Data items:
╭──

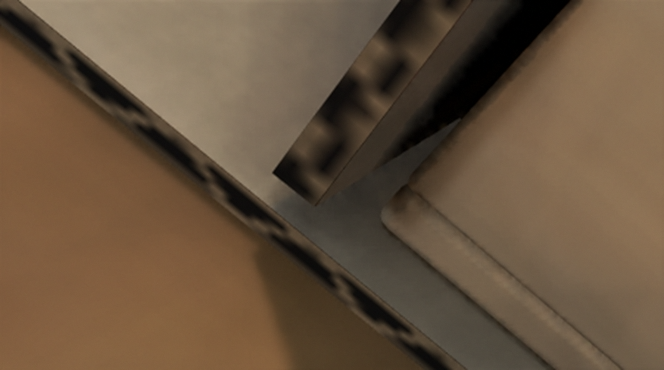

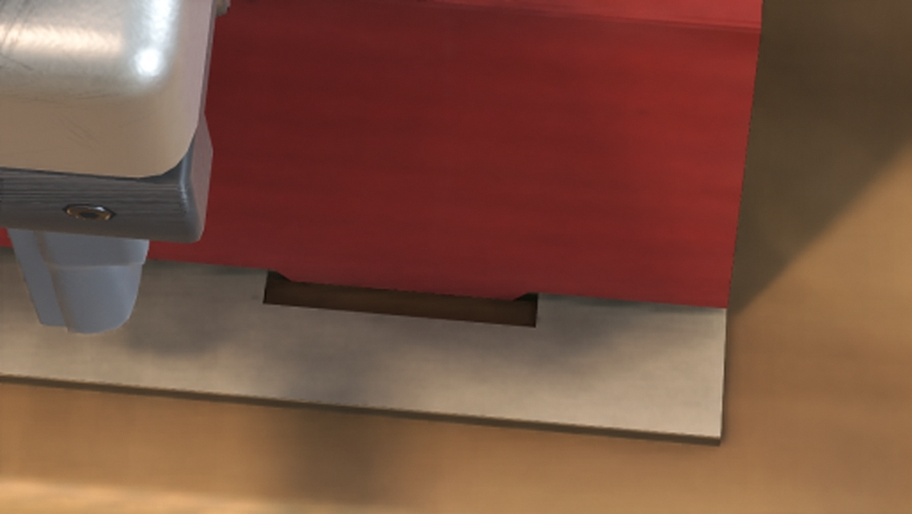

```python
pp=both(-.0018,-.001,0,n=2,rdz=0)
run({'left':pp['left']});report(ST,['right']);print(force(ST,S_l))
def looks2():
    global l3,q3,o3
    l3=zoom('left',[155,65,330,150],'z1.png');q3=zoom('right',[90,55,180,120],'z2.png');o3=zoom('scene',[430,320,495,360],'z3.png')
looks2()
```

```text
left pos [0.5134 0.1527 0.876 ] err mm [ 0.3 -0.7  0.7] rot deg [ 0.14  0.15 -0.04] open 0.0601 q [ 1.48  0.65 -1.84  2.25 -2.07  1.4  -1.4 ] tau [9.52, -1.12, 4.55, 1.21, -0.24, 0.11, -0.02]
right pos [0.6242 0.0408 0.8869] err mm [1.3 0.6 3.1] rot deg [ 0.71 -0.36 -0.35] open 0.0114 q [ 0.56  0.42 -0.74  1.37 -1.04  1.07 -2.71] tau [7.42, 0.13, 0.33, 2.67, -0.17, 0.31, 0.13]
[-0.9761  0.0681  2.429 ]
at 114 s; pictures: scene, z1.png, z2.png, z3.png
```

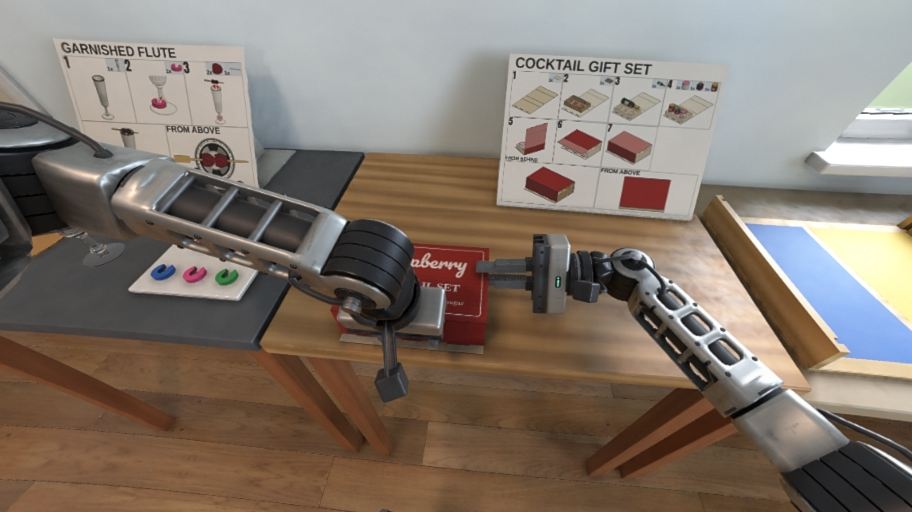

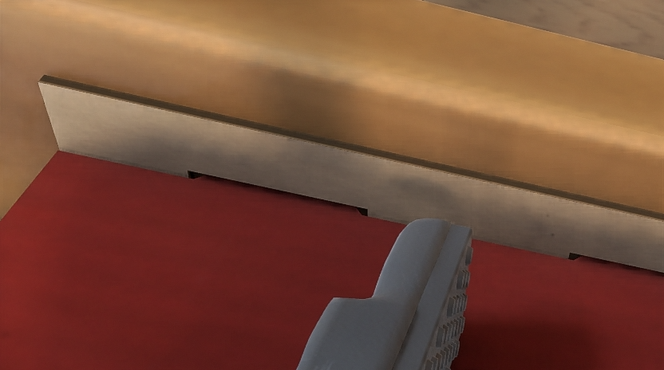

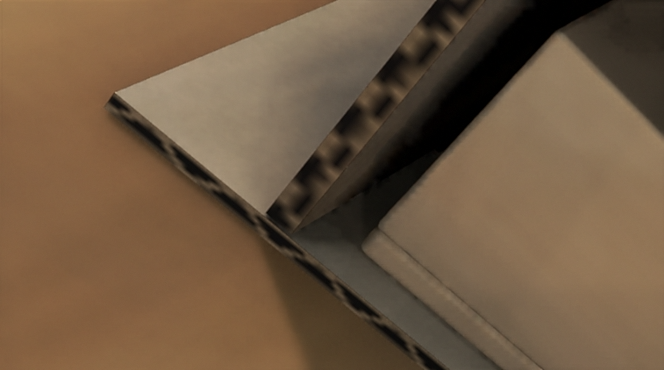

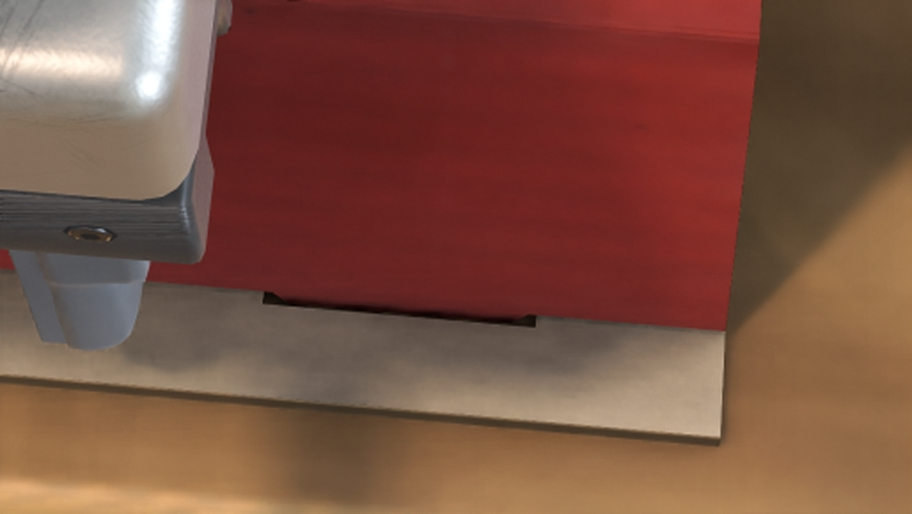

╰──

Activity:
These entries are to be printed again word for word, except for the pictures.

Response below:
```python
pp=both(-.0018,-.001,0,n=2,rdz=0)
run({'left':pp['left']});report(ST,['right']);print(force(ST,S_l))
def looks2():
    global l3,q3,o3
    l3=zoom('left',[155,65,330,150],'z1.png');q3=zoom('right',[90,55,180,120],'z2.png');o3=zoom('scene',[430,320,495,360],'z3.png')
looks2()
```

```text
left pos [0.5134 0.1527 0.876 ] err mm [ 0.3 -0.7  0.7] rot deg [ 0.14  0.15 -0.04] open 0.0601 q [ 1.48  0.65 -1.84  2.25 -2.07  1.4  -1.4 ] tau [9.52, -1.12, 4.55, 1.21, -0.24, 0.11, -0.02]
right pos [0.6242 0.0408 0.8869] err mm [1.3 0.6 3.1] rot deg [ 0.71 -0.36 -0.35] open 0.0114 q [ 0.56  0.42 -0.74  1.37 -1.04  1.07 -2.71] tau [7.42, 0.13, 0.33, 2.67, -0.17, 0.31, 0.13]
[-0.9761  0.0681  2.429 ]
at 114 s; pictures: scene, z1.png, z2.png, z3.png
```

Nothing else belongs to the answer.